İskenderun Çevre Koruma Derneği Yönetim Kurulu, 5 Haziran Dünya Çevre Günü öünasebetiyle bir bildiri yayınlayarak, nüfus artışı sanayileşme-kentleşme süreçlerinin yarattığı yoğunlaşmış çevre kirliliğinin günümüze gelindiğinde ne yazık ki küresel ölçekte bir çevresel krize dönüştüğünü belirttiler.
Dernek Yönetiminin yayınladığı bildiride şu ifadelere de yer verdi; “Ülkemizde özellikle son dönemde yürütülen kamu yararından uzak çevre politikaları sonucu; doğal alanlar, korunan alanlar, meralar, ormanlarımız, tarım alanları, sulak alanlar ve sit alanlarımız tahrip edilmekte şirketlerin kullanımına hazır hale getirilmekte, çıkarılan yasa ve yönetmeliklerle adeta açık pazar haline getirilmek istenmektedir. Kutlayamadığımız ancak mücadele günü olarak kabul ettiğimiz 5 Haziran Dünya Çevre Günü’nde bir kez daha vurgulamak istiyoruz ki;
-Su stresi yaşayan ülkelerden biri olarak kuraklık ülkemizin en önemli sorunlarından biridir.
Türkiye’nin su kıtlığına çare bulmak için iklim krizinin etkilerini azaltmak gerektiğini de unutmamalı, petrol ve kömürden vazgeçmeliyiz. Kentlerde suyu tutacak alanların çoğaltılması, yağmur suyunun binalarda doğrudan kullanımının sağlanması ve yeni binaların buna uygun yapılması,
-Türkiye’de her sene plastik atık ithalatı katlanarak artmaya devam etmekte olup çevreye, deniz canlılarına ve insan sağlığına yönelik tehlikelerine karşı atık ithalatı acilen yasaklanmalıdır.
İktidar sahipleri var olan kirli teknolojileri süreç içinde hızla azaltıp sağlıklı bir çevrede yaşanabilmesi için üzerine düşen Anayasal sorumluluklarını yerine getirmelidir.
-Son yıllarda yıkıma uğratılan tarım ve hayvancılık politikalarının tekrar düzenlenmesi, damızlık ve hayvan üretimi yeniden destek ve teşvik edilerek yerli üretime geçilmesi ve yurtdışından yapılan canlı hayvan sevkiyatlarının sonlandırılmasıdır.
-Kanal İstanbul projesinin en büyük tehlikelerinden birisi de ekosistemi değiştirerek oksijeni az alanlar oluşturma riski olduğundan habitat yıkımlarına neden olabileceği ayrıca projeyle İstanbul'un susuzluktan deprem riskine, doğanın katledilmesinden trafikten artan nüfusa birçok sorunla karşılaşacağını gerçeğini görmezden gelinmemeli sözkonusu projeden vazgeçilmelidir.

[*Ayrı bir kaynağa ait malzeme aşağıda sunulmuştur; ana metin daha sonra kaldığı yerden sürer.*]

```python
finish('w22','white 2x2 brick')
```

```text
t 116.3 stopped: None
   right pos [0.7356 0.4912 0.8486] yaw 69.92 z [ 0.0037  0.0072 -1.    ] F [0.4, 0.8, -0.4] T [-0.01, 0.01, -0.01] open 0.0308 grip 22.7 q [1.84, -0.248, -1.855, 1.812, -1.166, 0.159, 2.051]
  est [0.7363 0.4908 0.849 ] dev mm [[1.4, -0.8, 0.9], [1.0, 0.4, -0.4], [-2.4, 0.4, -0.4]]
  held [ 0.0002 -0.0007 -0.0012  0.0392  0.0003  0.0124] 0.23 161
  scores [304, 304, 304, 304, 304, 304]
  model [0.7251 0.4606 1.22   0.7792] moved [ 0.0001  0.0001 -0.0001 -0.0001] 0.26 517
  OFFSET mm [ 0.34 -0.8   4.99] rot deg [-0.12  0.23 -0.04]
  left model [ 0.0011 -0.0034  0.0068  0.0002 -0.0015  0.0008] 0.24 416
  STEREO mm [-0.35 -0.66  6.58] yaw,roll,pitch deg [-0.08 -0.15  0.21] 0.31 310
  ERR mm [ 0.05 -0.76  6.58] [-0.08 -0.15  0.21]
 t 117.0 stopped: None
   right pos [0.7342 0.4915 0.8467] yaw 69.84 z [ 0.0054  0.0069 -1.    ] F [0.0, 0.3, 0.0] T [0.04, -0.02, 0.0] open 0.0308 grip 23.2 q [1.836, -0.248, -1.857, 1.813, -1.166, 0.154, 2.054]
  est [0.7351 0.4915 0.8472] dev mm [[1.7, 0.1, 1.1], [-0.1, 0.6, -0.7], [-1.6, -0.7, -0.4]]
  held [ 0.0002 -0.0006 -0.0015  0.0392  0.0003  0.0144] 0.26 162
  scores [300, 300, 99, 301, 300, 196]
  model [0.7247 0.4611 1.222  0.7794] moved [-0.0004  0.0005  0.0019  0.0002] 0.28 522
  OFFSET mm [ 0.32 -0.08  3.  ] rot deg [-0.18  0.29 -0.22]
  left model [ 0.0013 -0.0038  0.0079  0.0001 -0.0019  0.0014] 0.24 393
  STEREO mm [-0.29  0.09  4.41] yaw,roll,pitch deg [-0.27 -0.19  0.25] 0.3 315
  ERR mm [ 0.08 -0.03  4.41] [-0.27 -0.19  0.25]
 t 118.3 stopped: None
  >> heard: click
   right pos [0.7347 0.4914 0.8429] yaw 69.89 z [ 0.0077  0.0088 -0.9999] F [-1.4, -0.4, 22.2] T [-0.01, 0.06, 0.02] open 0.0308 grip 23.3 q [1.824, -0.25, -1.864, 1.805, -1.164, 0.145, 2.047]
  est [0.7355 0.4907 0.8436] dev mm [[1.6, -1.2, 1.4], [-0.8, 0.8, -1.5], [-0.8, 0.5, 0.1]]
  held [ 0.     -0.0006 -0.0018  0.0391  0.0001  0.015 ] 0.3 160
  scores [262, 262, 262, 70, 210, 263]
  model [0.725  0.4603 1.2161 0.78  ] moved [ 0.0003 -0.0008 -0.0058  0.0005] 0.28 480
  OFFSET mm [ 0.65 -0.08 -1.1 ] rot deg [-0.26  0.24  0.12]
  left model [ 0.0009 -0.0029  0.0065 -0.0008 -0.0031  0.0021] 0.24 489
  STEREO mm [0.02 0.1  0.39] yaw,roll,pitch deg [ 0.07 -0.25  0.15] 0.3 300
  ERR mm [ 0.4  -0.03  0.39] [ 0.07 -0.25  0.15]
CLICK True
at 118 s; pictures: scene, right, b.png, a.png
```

-Ülkemizin insan ve yaban hayatı için önemli köşelerinde HES inşaatları, maden ocakları hukuk tanımadan, bilim tanımadan, halkın isteklerini önemsemeden fütursuzca devam etmektedir,
Tüm çevre dostlarının, doğa ile barışık yaşamı benimseyenlerin taleplerini, halkın yükselen çığlıklarının mutlaka dikkate alınması konusunda ülkeyi yöneten iradeyi bir kez daha ısrarla uyarıyor, küresel ölçekte yapılması öngörülen çalışmalara katılmaya, katkı sunmaya, destek vermeye ve bu çalışmalara paralel olarak ülkemizin gereksinimi olan akılcı ve sağlıklı planlamaları acilen yapmaya çağırıyoruz.